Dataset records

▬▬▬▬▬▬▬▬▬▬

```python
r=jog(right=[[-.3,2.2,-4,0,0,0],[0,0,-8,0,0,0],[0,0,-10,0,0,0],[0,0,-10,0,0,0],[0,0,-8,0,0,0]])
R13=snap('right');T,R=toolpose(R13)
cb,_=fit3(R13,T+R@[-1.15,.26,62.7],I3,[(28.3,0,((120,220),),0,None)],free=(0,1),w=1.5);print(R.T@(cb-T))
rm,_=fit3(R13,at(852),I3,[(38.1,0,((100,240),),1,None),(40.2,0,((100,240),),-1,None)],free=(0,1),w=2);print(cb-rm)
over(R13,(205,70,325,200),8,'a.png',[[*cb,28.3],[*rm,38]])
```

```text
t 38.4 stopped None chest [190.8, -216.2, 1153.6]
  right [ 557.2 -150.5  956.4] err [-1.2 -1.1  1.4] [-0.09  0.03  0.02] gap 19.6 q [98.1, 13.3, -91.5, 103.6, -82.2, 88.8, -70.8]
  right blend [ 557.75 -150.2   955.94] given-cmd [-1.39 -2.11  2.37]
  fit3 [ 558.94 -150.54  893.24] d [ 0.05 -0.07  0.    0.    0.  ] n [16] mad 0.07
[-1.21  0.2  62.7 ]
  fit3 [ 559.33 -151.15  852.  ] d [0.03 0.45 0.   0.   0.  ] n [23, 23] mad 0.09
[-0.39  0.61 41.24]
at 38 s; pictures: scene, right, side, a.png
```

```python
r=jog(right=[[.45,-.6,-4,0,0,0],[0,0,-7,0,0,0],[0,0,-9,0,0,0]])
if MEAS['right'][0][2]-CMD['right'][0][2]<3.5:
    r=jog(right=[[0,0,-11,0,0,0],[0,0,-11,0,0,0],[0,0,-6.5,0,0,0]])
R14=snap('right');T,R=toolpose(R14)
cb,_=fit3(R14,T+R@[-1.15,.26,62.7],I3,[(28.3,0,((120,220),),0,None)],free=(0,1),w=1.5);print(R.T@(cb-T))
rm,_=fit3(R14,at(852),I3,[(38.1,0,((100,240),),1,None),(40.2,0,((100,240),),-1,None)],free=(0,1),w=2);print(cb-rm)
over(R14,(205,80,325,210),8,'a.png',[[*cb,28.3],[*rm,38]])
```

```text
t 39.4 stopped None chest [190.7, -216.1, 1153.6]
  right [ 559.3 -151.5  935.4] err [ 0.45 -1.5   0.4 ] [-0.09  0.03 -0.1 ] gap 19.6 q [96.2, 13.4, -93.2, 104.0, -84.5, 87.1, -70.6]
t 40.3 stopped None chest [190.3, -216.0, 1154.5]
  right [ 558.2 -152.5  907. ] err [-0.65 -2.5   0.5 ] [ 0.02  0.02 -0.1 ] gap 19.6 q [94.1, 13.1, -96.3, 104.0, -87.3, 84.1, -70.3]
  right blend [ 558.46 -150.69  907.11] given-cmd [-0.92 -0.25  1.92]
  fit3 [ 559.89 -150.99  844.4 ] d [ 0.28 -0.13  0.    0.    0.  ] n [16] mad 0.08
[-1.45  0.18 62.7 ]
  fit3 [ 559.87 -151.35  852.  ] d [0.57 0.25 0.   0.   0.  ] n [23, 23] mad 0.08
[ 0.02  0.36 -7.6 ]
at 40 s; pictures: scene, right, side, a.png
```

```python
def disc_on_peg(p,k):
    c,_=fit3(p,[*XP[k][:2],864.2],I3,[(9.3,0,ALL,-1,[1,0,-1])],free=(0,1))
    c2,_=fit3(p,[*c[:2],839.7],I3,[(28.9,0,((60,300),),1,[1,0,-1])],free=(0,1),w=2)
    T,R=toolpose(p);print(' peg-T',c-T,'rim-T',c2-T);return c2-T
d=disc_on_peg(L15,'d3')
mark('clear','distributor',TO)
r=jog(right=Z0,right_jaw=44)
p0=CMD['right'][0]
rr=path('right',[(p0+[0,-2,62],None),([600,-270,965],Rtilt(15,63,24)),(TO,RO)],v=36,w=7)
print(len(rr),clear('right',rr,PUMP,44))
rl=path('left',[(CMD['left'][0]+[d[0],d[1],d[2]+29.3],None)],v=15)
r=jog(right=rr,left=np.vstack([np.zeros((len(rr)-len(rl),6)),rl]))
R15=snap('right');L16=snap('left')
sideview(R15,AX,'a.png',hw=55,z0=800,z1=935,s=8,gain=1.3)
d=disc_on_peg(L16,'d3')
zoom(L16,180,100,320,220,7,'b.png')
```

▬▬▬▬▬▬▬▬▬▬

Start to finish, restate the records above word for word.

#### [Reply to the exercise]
```python
r=jog(right=[[-.3,2.2,-4,0,0,0],[0,0,-8,0,0,0],[0,0,-10,0,0,0],[0,0,-10,0,0,0],[0,0,-8,0,0,0]])
R13=snap('right');T,R=toolpose(R13)
cb,_=fit3(R13,T+R@[-1.15,.26,62.7],I3,[(28.3,0,((120,220),),0,None)],free=(0,1),w=1.5);print(R.T@(cb-T))
rm,_=fit3(R13,at(852),I3,[(38.1,0,((100,240),),1,None),(40.2,0,((100,240),),-1,None)],free=(0,1),w=2);print(cb-rm)
over(R13,(205,70,325,200),8,'a.png',[[*cb,28.3],[*rm,38]])
```

```text
t 38.4 stopped None chest [190.8, -216.2, 1153.6]
  right [ 557.2 -150.5  956.4] err [-1.2 -1.1  1.4] [-0.09  0.03  0.02] gap 19.6 q [98.1, 13.3, -91.5, 103.6, -82.2, 88.8, -70.8]
  right blend [ 557.75 -150.2   955.94] given-cmd [-1.39 -2.11  2.37]
  fit3 [ 558.94 -150.54  893.24] d [ 0.05 -0.07  0.    0.    0.  ] n [16] mad 0.07
[-1.21  0.2  62.7 ]
  fit3 [ 559.33 -151.15  852.  ] d [0.03 0.45 0.   0.   0.  ] n [23, 23] mad 0.09
[-0.39  0.61 41.24]
at 38 s; pictures: scene, right, side, a.png
```

```python
r=jog(right=[[.45,-.6,-4,0,0,0],[0,0,-7,0,0,0],[0,0,-9,0,0,0]])
if MEAS['right'][0][2]-CMD['right'][0][2]<3.5:
    r=jog(right=[[0,0,-11,0,0,0],[0,0,-11,0,0,0],[0,0,-6.5,0,0,0]])
R14=snap('right');T,R=toolpose(R14)
cb,_=fit3(R14,T+R@[-1.15,.26,62.7],I3,[(28.3,0,((120,220),),0,None)],free=(0,1),w=1.5);print(R.T@(cb-T))
rm,_=fit3(R14,at(852),I3,[(38.1,0,((100,240),),1,None),(40.2,0,((100,240),),-1,None)],free=(0,1),w=2);print(cb-rm)
over(R14,(205,80,325,210),8,'a.png',[[*cb,28.3],[*rm,38]])
```

```text
t 39.4 stopped None chest [190.7, -216.1, 1153.6]
  right [ 559.3 -151.5  935.4] err [ 0.45 -1.5   0.4 ] [-0.09  0.03 -0.1 ] gap 19.6 q [96.2, 13.4, -93.2, 104.0, -84.5, 87.1, -70.6]
t 40.3 stopped None chest [190.3, -216.0, 1154.5]
  right [ 558.2 -152.5  907. ] err [-0.65 -2.5   0.5 ] [ 0.02  0.02 -0.1 ] gap 19.6 q [94.1, 13.1, -96.3, 104.0, -87.3, 84.1, -70.3]
  right blend [ 558.46 -150.69  907.11] given-cmd [-0.92 -0.25  1.92]
  fit3 [ 559.89 -150.99  844.4 ] d [ 0.28 -0.13  0.    0.    0.  ] n [16] mad 0.08
[-1.45  0.18 62.7 ]
  fit3 [ 559.87 -151.35  852.  ] d [0.57 0.25 0.   0.   0.  ] n [23, 23] mad 0.08
[ 0.02  0.36 -7.6 ]
at 40 s; pictures: scene, right, side, a.png
```

```python
def disc_on_peg(p,k):
    c,_=fit3(p,[*XP[k][:2],864.2],I3,[(9.3,0,ALL,-1,[1,0,-1])],free=(0,1))
    c2,_=fit3(p,[*c[:2],839.7],I3,[(28.9,0,((60,300),),1,[1,0,-1])],free=(0,1),w=2)
    T,R=toolpose(p);print(' peg-T',c-T,'rim-T',c2-T);return c2-T
d=disc_on_peg(L15,'d3')
mark('clear','distributor',TO)
r=jog(right=Z0,right_jaw=44)
p0=CMD['right'][0]
rr=path('right',[(p0+[0,-2,62],None),([600,-270,965],Rtilt(15,63,24)),(TO,RO)],v=36,w=7)
print(len(rr),clear('right',rr,PUMP,44))
rl=path('left',[(CMD['left'][0]+[d[0],d[1],d[2]+29.3],None)],v=15)
r=jog(right=rr,left=np.vstack([np.zeros((len(rr)-len(rl),6)),rl]))
R15=snap('right');L16=snap('left')
sideview(R15,AX,'a.png',hw=55,z0=800,z1=935,s=8,gain=1.3)
d=disc_on_peg(L16,'d3')
zoom(L16,180,100,320,220,7,'b.png')
```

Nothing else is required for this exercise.